Kehadiran ibu selama bulan-bulan pertama kehidupan anak sangat penting untuk membentuk rasa aman dan kasih sayang yang mendasar bagi perkembangan psikologis anak. Perumusan cuti maksimal enam bulan bagi ibu melahirkan merupakan langkah tepat.
Tepat karena kebijakan ini tidak hanya mendukung kesehatan fisik tetapi juga kesejahteraan mental kedua belah pihak. Para ibu dan suami berhak berbahagia dengan penetapan UU KIA ini, yang selama ini didambakan.
Selain ibu dan anak, penerima manfaat dari kebijakan UU ini adalah perusahaan itu sendiri. beberapa studi menunjukkan bahwa kebijakan kesejahteraan seperti ini dapat meningkatkan produktivitas dalam jangka panjang.

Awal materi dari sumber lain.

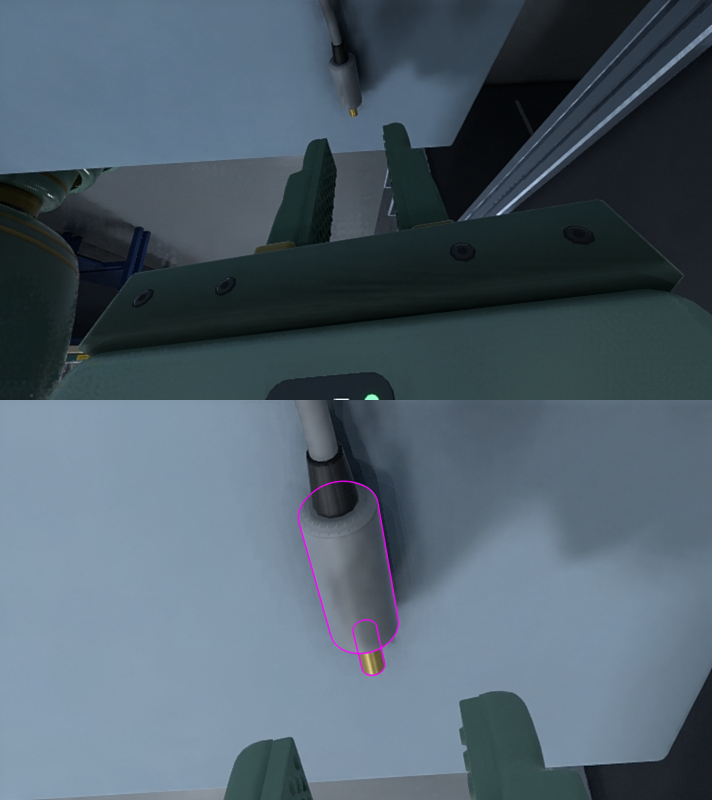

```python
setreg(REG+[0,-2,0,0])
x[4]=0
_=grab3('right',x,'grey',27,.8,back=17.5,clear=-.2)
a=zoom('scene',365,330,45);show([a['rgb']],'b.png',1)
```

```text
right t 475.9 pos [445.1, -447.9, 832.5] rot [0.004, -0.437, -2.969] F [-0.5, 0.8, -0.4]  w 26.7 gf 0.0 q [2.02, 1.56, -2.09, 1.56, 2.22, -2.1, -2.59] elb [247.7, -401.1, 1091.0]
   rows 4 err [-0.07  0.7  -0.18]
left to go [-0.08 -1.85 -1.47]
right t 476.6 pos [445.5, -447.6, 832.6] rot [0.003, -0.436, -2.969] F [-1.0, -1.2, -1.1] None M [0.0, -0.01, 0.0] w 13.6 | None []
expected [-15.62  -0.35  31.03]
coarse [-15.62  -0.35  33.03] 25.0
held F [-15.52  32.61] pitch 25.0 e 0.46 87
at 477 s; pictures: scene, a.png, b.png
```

Ibu melahirkan yang merasa didukung oleh kebijakan perusahaan cenderung lebih loyal dan termotivasi, dan pada akhirnya dapat meningkatkan kinerja mereka ketika kembali bekerja.
Dengan demikian, semakin panjang cuti yang diberikan kepada ibu melahirkan, maka semakin baik kondisi kesehatan sang ibu beserta anaknya, baik secara fisik, emosional, psikologis dan sosiologisnya.
Begitu pula dengan perusahaan yang mempekerjakan perempuan, dengan memberikan cuti lebih panjang kepada ibu melahirkan, perusahaan dapat mempertahankan talenta terbaik mereka, sehingga mengurangi biaya perekrutan dan pelatihan karyawan baru.
Tantangan dalam Implementasi UU KIA
Beberapa pokok-pokok pengaturan dalam UU KIA pada Fase Seribu Hari Pertama Kehidupan diantaranya sebagai berikut:
Perumusan cuti bagi ibu melahirkan yaitu paling singkat 3 bulan pertama dan paling lama 3 bulan berikutnya, jika terdapat kondisi khusus yang dibuktikan dengan surat keterangan dari dokter.
Setiap ibu pekerja yang melaksanakan hak atas cuti melahirkan tidak dapat diberhentikan dari pekerjaannya, dan berhak mendapatkan upah secara penuh untuk tiga bulan pertama dan bulan keempat, serta 75 persen dari upah untuk bulan kelima dan keenam.